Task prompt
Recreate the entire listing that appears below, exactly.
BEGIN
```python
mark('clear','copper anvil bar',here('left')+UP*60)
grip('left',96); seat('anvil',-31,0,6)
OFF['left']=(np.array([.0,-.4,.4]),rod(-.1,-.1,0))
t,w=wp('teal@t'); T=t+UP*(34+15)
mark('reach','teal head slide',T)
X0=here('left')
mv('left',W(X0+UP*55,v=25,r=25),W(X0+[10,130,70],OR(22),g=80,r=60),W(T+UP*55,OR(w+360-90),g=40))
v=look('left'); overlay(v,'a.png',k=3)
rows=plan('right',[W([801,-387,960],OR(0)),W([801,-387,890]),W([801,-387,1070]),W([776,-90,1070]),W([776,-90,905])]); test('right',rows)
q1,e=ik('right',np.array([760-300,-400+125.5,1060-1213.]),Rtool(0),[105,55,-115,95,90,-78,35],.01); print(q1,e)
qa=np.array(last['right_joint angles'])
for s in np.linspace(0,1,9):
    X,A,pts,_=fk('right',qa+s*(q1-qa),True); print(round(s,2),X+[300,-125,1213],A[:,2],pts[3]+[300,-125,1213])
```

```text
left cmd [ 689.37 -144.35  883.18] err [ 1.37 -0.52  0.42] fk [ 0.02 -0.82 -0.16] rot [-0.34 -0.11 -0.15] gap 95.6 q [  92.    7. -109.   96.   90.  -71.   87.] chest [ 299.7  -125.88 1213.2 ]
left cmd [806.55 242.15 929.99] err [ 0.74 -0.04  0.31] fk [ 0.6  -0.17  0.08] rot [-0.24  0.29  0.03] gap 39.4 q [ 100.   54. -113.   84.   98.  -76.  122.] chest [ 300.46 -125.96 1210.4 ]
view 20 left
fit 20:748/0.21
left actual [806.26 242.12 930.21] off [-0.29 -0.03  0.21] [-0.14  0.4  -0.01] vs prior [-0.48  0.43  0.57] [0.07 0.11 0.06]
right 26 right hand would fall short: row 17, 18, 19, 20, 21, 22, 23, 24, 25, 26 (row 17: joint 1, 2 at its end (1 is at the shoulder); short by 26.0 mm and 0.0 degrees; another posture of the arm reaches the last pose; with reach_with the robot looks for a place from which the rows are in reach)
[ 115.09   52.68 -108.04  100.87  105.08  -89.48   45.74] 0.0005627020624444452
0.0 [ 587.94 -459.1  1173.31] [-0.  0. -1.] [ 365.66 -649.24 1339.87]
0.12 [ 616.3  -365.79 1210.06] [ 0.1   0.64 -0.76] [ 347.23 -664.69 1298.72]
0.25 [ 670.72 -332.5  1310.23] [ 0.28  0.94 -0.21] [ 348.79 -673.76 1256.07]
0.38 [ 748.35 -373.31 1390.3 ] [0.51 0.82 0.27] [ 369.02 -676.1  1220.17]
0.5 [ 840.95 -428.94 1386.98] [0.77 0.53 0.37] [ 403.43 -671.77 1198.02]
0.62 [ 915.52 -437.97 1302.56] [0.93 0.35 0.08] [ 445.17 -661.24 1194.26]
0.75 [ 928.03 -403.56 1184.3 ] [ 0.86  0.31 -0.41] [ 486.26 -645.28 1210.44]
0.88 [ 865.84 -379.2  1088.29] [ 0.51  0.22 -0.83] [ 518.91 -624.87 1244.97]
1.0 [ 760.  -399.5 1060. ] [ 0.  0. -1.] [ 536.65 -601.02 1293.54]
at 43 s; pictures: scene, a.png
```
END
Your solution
```python
mark('clear','copper anvil bar',here('left')+UP*60)
grip('left',96); seat('anvil',-31,0,6)
OFF['left']=(np.array([.0,-.4,.4]),rod(-.1,-.1,0))
t,w=wp('teal@t'); T=t+UP*(34+15)
mark('reach','teal head slide',T)
X0=here('left')
mv('left',W(X0+UP*55,v=25,r=25),W(X0+[10,130,70],OR(22),g=80,r=60),W(T+UP*55,OR(w+360-90),g=40))
v=look('left'); overlay(v,'a.png',k=3)
rows=plan('right',[W([801,-387,960],OR(0)),W([801,-387,890]),W([801,-387,1070]),W([776,-90,1070]),W([776,-90,905])]); test('right',rows)
q1,e=ik('right',np.array([760-300,-400+125.5,1060-1213.]),Rtool(0),[105,55,-115,95,90,-78,35],.01); print(q1,e)
qa=np.array(last['right_joint angles'])
for s in np.linspace(0,1,9):
    X,A,pts,_=fk('right',qa+s*(q1-qa),True); print(round(s,2),X+[300,-125,1213],A[:,2],pts[3]+[300,-125,1213])
```

```text
left cmd [ 689.37 -144.35  883.18] err [ 1.37 -0.52  0.42] fk [ 0.02 -0.82 -0.16] rot [-0.34 -0.11 -0.15] gap 95.6 q [  92.    7. -109.   96.   90.  -71.   87.] chest [ 299.7  -125.88 1213.2 ]
left cmd [806.55 242.15 929.99] err [ 0.74 -0.04  0.31] fk [ 0.6  -0.17  0.08] rot [-0.24  0.29  0.03] gap 39.4 q [ 100.   54. -113.   84.   98.  -76.  122.] chest [ 300.46 -125.96 1210.4 ]
view 20 left
fit 20:748/0.21
left actual [806.26 242.12 930.21] off [-0.29 -0.03  0.21] [-0.14  0.4  -0.01] vs prior [-0.48  0.43  0.57] [0.07 0.11 0.06]
right 26 right hand would fall short: row 17, 18, 19, 20, 21, 22, 23, 24, 25, 26 (row 17: joint 1, 2 at its end (1 is at the shoulder); short by 26.0 mm and 0.0 degrees; another posture of the arm reaches the last pose; with reach_with the robot looks for a place from which the rows are in reach)
[ 115.09   52.68 -108.04  100.87  105.08  -89.48   45.74] 0.0005627020624444452
0.0 [ 587.94 -459.1  1173.31] [-0.  0. -1.] [ 365.66 -649.24 1339.87]
0.12 [ 616.3  -365.79 1210.06] [ 0.1   0.64 -0.76] [ 347.23 -664.69 1298.72]
0.25 [ 670.72 -332.5  1310.23] [ 0.28  0.94 -0.21] [ 348.79 -673.76 1256.07]
0.38 [ 748.35 -373.31 1390.3 ] [0.51 0.82 0.27] [ 369.02 -676.1  1220.17]
0.5 [ 840.95 -428.94 1386.98] [0.77 0.53 0.37] [ 403.43 -671.77 1198.02]
0.62 [ 915.52 -437.97 1302.56] [0.93 0.35 0.08] [ 445.17 -661.24 1194.26]
0.75 [ 928.03 -403.56 1184.3 ] [ 0.86  0.31 -0.41] [ 486.26 -645.28 1210.44]
0.88 [ 865.84 -379.2  1088.29] [ 0.51  0.22 -0.83] [ 518.91 -624.87 1244.97]
1.0 [ 760.  -399.5 1060. ] [ 0.  0. -1.] [ 536.65 -601.02 1293.54]
at 43 s; pictures: scene, a.png
```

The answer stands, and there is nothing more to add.